Salsburg urged that any modernization of the Act authorize agencies to obtain previously public commercial content that advertises or promotes a product or service, compel an ECPA service provider to disclose content with the customer’s consent and, when efforts to obtain the information fails, to seek a court order compelling the provider to produce the electronic content.

SEC’s proposed approach. Ceresney said there are ways to update the Act without frustrating the legitimate needs of civil law enforcement. He said that electronic communications often provide critical evidence in the SEC’s investigations. Establishing fraudulent intent is one of the most challenging areas in an investigation, he explained, and emails and other electronic communications are often the only direct evidence of that state of mind.

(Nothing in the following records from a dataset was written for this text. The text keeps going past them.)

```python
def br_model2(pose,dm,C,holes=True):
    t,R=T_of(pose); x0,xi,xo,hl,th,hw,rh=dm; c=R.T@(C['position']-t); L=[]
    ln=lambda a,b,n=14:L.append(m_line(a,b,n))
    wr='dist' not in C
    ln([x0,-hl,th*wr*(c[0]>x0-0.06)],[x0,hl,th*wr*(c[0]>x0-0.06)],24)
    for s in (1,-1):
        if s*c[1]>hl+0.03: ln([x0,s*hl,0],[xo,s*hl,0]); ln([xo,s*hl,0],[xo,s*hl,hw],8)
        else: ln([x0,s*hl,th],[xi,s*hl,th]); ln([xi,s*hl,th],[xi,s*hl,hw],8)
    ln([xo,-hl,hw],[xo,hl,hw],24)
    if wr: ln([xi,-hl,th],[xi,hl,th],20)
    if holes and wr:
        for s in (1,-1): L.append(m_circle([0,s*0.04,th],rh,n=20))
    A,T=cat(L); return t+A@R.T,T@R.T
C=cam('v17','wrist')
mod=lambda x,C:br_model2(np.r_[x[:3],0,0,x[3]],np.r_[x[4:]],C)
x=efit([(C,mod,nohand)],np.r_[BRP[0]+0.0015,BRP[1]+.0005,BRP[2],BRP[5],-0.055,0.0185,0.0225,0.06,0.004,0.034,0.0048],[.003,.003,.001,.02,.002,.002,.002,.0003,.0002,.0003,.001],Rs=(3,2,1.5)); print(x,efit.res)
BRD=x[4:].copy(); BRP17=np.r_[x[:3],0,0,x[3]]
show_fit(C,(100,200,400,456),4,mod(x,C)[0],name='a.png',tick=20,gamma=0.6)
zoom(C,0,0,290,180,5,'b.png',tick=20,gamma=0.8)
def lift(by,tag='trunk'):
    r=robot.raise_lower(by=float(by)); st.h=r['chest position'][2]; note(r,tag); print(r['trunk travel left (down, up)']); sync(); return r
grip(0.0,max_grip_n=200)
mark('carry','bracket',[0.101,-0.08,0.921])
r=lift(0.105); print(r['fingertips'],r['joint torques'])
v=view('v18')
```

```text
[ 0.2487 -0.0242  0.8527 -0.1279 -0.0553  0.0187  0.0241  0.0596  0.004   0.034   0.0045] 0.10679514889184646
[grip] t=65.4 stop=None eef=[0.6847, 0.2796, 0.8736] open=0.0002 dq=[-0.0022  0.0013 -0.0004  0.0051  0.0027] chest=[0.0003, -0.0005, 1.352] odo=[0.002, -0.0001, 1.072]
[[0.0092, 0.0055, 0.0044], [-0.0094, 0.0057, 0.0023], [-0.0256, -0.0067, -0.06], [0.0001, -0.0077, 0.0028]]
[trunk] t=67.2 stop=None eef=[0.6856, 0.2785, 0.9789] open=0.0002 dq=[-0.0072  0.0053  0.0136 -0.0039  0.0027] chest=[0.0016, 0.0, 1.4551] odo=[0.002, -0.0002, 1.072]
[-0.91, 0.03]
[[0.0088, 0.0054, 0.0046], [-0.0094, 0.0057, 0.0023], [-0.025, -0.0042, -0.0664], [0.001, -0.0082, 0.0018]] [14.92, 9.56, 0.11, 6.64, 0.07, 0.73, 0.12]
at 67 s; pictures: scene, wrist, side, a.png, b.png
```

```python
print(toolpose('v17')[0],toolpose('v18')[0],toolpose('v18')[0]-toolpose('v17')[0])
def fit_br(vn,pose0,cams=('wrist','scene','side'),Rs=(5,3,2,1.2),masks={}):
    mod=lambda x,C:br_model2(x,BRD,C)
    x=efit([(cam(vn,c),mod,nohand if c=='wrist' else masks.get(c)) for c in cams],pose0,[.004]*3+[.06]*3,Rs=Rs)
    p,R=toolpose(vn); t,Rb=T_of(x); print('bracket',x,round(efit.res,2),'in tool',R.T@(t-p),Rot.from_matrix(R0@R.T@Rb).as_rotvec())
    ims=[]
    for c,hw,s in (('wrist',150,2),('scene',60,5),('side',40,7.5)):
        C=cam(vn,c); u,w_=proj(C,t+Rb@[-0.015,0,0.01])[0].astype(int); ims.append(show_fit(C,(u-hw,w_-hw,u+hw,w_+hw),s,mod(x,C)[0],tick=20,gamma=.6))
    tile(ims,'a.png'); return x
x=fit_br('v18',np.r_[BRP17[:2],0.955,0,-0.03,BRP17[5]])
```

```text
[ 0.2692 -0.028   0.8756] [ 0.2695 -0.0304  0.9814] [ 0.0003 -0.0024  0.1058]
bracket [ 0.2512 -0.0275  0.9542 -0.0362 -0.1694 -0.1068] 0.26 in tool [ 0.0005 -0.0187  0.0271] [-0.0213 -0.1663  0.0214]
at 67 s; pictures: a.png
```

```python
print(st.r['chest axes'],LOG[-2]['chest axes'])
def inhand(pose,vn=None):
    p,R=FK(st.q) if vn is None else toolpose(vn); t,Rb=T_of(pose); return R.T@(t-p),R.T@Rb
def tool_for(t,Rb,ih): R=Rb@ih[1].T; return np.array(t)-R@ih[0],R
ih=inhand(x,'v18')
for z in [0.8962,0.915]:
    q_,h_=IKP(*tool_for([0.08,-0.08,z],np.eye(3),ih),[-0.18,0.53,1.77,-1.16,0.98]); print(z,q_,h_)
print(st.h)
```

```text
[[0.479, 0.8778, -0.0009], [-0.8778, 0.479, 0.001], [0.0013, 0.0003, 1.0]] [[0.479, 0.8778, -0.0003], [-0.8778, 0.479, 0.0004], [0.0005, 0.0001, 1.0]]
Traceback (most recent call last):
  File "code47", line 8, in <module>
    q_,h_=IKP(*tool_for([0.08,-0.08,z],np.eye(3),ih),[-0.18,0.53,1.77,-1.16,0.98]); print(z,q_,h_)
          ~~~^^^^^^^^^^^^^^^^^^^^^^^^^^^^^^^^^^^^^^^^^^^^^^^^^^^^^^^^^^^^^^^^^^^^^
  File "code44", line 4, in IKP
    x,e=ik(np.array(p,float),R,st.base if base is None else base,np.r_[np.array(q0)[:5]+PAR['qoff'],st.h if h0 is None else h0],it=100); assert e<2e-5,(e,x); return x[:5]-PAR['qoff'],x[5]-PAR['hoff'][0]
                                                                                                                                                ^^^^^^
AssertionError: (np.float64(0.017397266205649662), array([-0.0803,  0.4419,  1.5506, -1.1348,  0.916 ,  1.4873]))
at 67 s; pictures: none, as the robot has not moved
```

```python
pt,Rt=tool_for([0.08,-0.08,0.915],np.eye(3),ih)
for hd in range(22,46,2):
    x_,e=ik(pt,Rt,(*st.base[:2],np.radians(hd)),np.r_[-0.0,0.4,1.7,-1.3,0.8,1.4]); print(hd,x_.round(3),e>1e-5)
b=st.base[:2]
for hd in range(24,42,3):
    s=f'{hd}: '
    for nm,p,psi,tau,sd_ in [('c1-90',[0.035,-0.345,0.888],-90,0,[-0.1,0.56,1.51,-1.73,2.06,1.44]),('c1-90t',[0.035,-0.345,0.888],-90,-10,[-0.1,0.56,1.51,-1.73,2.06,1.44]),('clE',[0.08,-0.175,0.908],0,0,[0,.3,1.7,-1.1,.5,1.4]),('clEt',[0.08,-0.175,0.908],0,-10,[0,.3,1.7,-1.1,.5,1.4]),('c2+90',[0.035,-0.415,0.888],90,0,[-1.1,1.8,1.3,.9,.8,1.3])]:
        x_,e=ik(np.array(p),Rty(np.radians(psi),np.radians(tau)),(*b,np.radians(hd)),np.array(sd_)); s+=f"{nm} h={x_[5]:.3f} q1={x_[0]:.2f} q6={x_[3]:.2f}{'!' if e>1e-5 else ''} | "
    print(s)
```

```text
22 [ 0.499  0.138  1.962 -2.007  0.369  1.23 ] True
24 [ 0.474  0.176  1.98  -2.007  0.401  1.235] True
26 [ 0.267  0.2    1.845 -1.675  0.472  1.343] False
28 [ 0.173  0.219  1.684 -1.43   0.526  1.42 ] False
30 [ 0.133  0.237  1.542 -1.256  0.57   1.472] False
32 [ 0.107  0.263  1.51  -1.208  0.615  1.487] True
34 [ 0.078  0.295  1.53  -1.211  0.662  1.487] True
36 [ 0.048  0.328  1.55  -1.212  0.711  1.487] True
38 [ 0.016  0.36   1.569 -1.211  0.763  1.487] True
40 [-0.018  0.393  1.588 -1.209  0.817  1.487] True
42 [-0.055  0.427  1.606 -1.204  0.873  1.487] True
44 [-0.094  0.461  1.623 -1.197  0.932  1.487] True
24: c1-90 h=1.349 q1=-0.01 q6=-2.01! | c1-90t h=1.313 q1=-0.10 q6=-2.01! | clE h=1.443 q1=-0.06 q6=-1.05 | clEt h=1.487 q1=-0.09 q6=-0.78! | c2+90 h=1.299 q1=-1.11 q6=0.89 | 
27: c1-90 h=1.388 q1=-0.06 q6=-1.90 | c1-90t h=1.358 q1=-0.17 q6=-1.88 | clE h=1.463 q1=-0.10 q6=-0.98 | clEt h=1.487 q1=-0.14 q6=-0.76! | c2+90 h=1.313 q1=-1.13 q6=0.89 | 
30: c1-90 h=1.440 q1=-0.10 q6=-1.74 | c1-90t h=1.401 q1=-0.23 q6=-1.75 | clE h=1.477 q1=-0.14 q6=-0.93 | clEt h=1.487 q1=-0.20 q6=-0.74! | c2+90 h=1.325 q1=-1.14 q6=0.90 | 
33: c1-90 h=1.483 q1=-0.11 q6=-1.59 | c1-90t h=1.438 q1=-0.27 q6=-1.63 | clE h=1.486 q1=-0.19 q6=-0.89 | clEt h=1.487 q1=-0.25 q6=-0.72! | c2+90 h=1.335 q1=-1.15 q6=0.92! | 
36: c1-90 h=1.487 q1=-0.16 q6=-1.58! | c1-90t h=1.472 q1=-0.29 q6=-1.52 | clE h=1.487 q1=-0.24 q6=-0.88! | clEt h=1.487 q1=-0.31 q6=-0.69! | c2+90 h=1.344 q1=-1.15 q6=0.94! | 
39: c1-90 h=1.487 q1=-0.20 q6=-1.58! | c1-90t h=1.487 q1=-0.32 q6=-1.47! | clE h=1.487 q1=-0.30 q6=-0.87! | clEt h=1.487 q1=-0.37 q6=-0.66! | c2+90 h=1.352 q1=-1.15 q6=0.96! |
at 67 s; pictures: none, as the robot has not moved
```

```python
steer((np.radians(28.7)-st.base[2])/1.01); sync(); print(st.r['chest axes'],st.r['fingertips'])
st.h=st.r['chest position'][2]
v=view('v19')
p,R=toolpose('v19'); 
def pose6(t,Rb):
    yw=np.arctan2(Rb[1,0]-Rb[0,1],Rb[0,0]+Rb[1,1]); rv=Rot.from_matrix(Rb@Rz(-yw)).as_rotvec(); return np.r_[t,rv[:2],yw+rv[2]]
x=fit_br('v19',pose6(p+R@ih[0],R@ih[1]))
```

The SEC generally will seek access to electronic communications using an administrative subpoena, but recipients may erase emails, provide only some of the communications, or refuse to respond. When other mechanisms prove unsuccessful, the SEC may need to seek the information from the ISP. If S.356 is enacted, the SEC and other law enforcement agencies would be denied access to critical evidence that may create an incentive for subpoena recipients to be less forthcoming. He said a judicial process would provide an appropriate mechanism for obtaining access to electronic communications.

A second panel of witnesses included representatives from the Tennessee Bureau of Investigation, Google, Inc., the Center for Democracy and Technology (CDT), and BSA/The Software Alliance.

Support from technology industry. Google strongly supports S.356 and believes the court’s interpretation in Warshak is correct. Google requires a search warrant in all instances where law enforcement seeks to compel it to disclose the contents of Gmail accounts and other Google services. In Google’s view, S.356 is a modest effort to codify what is already the law of the land today.

CDT believes the passage of S.356 is the best way to advance what it called a modest but critical privacy protection, and over 100 technology companies have signed on to ECPA reform principles. BSA also supports the proposed legislation and urged that the reforms not be weakened by changes that will force software companies and other digital service providers to be placed in the middle of disputes between the government and the targets of civil investigations.

Concern of state investigators. The representative from the Tennessee Bureau of Investigation testifying on behalf of the Association of State Criminal Investigative Agencies, asked that regardless of the process that Congress determines is appropriate, it guarantee that law enforcement can obtain access to the digital evidence it needs to do its job reliably and quickly.